There will eventually be a php 9, where BC changes will be possible.

I don’t assume PHP will change the behavior of widely used core functions to throw exceptions in PHP 9 as the BC impact will be colossal, hurting adoption. Or am I misunderstanding you here?

The point that there might be arguments over usage in internal code is why we went with an “only if it is a clear problem, especially when the function has important side effects” policy to avoid this. There are not a too many examples in core, more in userland.

I was merely pointing out that if you were to want to make BC breaks, you can. You just won’t get it :soon:

I have to stop you here. It is absolutely NOT safe and reasonable to ignore the output of array_pop. You popped it for a reason. If you just care about removing the last element, then you should use unset. Unset gives the intention. If I review code with array_pop, I’ll spend quite a bit of time checking that it was intentionally ignoring the return value (and leave a comment of the same, asking to use unset instead).

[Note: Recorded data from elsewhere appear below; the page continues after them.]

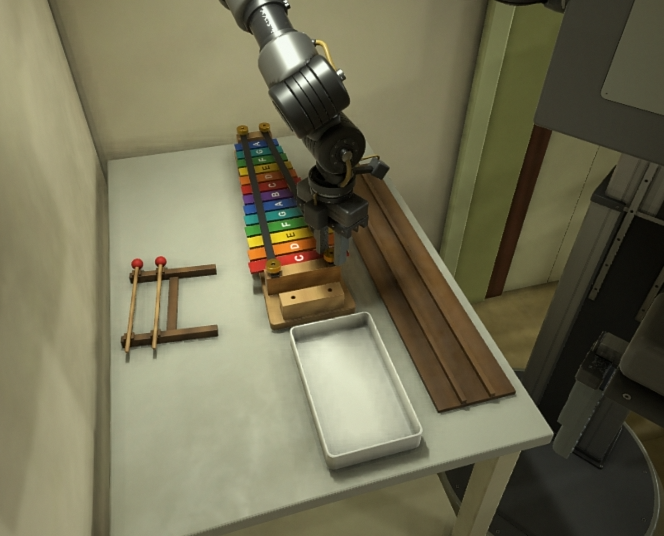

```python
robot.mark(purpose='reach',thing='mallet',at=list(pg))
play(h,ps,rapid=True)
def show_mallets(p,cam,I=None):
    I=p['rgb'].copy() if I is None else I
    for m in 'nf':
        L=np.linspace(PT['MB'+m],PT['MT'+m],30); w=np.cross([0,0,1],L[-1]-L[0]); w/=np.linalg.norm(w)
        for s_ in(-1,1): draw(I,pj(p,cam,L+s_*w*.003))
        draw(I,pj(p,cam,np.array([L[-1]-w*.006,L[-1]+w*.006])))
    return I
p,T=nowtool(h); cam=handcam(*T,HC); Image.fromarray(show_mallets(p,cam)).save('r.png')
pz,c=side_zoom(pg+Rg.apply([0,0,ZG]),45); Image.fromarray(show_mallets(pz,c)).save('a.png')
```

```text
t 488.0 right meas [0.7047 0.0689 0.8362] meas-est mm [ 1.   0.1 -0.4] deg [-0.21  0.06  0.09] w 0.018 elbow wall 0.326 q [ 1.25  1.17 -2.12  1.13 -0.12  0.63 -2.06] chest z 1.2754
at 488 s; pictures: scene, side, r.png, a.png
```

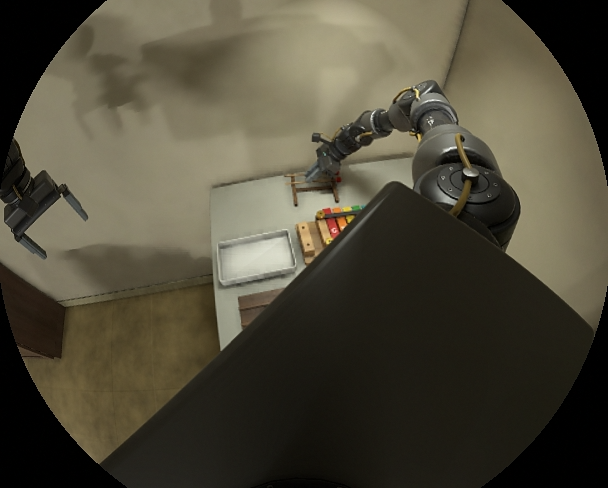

There are plenty of codebases where array_pop is used for this reason. Identifying the last element of a php array. unset($foo[array_key_last($foo)]); is only possible since 7.3 and not widely used. array_pop is also shorter and faster for the same effect (when used on unknown array shapes ofc). The examples are plenty https://github.com/search?q=repo%3AWordPress%2FWordPress%20array_pop&type=code

Regards,

Volker

This feels like a rationalization, and not a reason. It has a return value, and there are more expressive ways to remove a value from an array that makes the intention clearer. If you aren’t using the return value, you should make it clear that is the intention. That’s why I said it should be included in this, for exactly the rationale you gave. It IS faster, but it clearly has a side effect that should be used or intentionally discarded.

— Rob

I must agree with Kamil. I don’t see practical benefits of this feature that would surpass the implications it has for the language. We already have static analysis handling such cases and it can be extended even to non-pure functions. Moreover, syntax (void) adds additional complexity to beginners’ understanding of the typing system. The second option with $_ is BC on the other hand, so both options are unsatisfying. And honestly, I don’t have good ideas for it.

Kind regards,

Jorg Sowa

Hi Jorg,

To be clear: There is no BC break with $_. Opcache doesn’t discard variables containing objects, so there is no observable change in behavior from what we’re proposing. It doesn’t change the variable semantics at all. Or am I misunderstanding what you’re referring to?

In addition, I reached out to see if Ondřej (Creator of PHPStan) had an opinion: https://phpc.social/@OndrejMirtes/114040888791921128 - So on top of our previous arguments that PHP shouldn’t depend on 3rd party tools for everything, there is also at least interest in having this in core from the tool creators.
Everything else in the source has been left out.